I’m having a problem with the “do one good thing a day” happiness project; it is becoming a major hippie-hallelujah-we are the world-save the children disturbance.
Nowhere in the project is it written that you are excluded from thinking evil thoughts or being nasty the rest of the day, but it is somehow implied….. no?
Yesterday I received this email: “Hello Signe, I am Xxxxx Xxxxxx from Cairns Finance section of James Cook University and would like to process your claim for reimbursement of $117.00 for travel undertaken in October. Unfortunately your bank account details are not registered with JCU. Please complete the attached form and send back to me a.s.a.p in order for me to process your payment.”

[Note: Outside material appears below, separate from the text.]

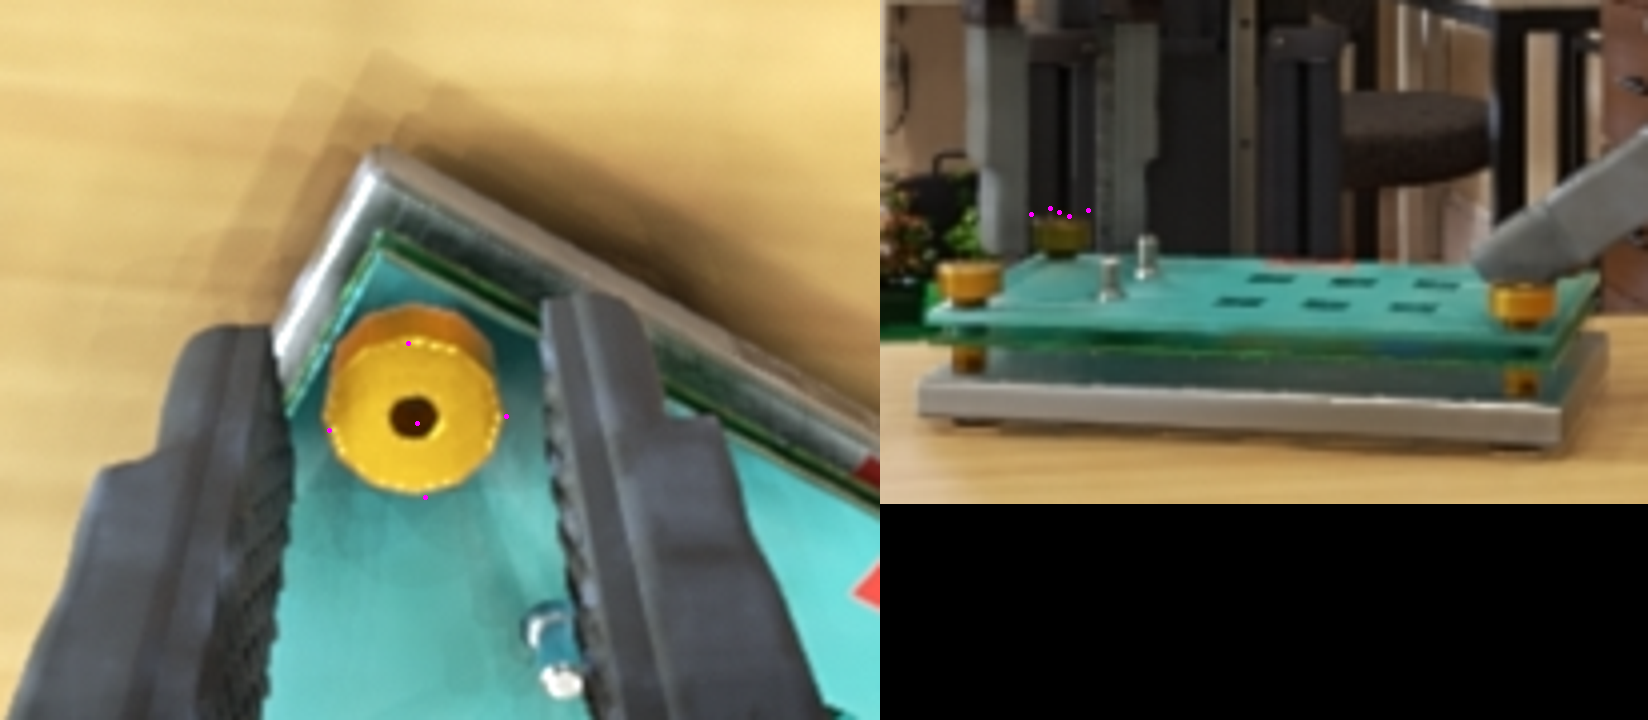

In general terms I’m pondering what a.s.a.p means to someone who responds in January to a reimbursement claim from October. But other than that, had it been a normal everyday Friday I would have let this retard know (in a nice, polite but direct way) that I receive a scholarship from JCU AND was paid for a research project I completed in November. Hence my bank account details are somewhere to be found, but since she is a lazy, stupid cow here they are – similar to what I did with the other finance lady from James Cook University, who wanted to see the visa, which guarantees my work permit – that is the student visa, which the nice people at James Cook University gave me. Retard.

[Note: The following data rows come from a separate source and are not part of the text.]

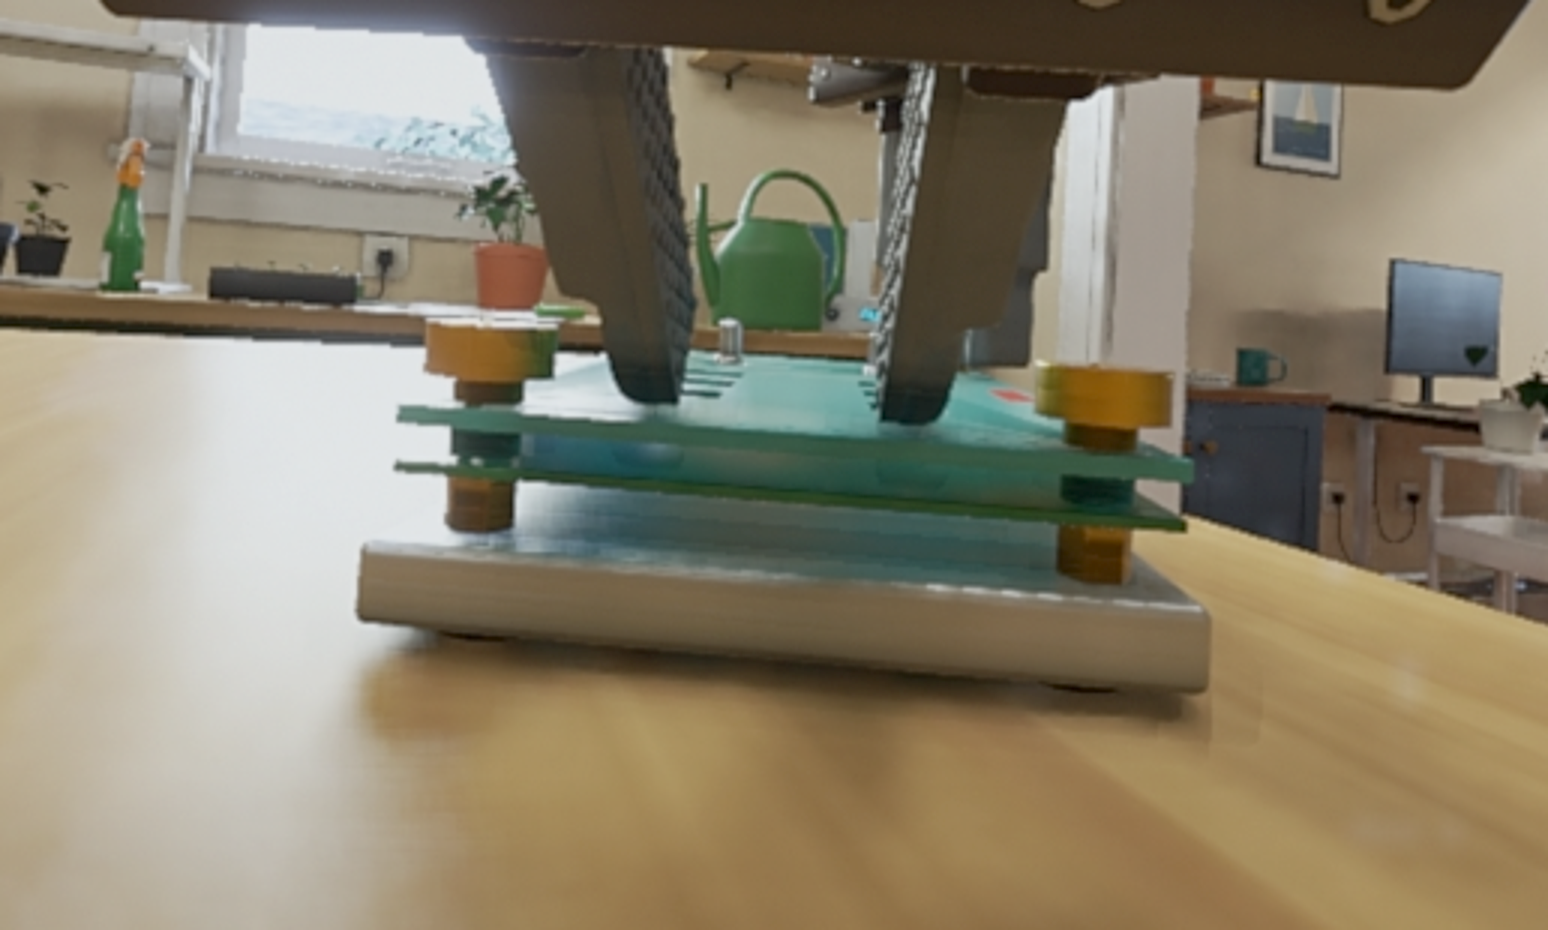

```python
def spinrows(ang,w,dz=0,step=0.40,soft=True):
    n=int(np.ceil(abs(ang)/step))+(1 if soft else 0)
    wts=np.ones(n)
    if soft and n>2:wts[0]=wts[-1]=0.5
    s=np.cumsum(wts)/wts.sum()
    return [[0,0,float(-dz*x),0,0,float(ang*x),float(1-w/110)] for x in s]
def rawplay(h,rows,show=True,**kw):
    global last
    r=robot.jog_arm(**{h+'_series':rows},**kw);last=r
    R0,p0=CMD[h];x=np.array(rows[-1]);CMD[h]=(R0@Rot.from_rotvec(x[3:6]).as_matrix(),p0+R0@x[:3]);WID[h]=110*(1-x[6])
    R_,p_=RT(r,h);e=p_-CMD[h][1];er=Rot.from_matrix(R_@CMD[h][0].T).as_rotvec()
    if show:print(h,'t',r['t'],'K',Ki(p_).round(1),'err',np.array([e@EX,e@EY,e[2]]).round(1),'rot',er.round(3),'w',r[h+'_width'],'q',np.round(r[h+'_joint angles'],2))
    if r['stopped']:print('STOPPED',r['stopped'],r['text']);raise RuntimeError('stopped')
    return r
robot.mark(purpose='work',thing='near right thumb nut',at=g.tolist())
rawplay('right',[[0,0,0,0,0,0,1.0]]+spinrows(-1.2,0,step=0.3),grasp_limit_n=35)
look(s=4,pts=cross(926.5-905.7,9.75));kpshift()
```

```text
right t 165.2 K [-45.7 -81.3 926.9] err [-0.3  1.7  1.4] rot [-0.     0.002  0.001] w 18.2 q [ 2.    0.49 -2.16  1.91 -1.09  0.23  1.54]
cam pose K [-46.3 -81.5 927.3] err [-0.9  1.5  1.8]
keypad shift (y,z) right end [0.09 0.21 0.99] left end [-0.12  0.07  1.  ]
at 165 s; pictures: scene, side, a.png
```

The hallelujah hippie can no longer do that. The fucking bastard angel on my right shoulder is going “no no no no, be nice to her, she is slow, but at least your taxes are not paying her welfare cheque – and you want your $117”. I’m going to have to figure this one out soon, because the immediate consequence is that I have not responded to the email and have struggled with my ugly mind for 24 hours. The old me would have dealt with it in 5 min flat and gotten on to better things.
This has led me to the realisation that I probably also have to eliminate useful terms such as fuck-head, lowlife and bitch in 2012; the f and c words transformed to freaking and crikey. I’m not sure I signed up for that. This New Year’s resolution is proving to have severe side effects, much more severe than first predicted.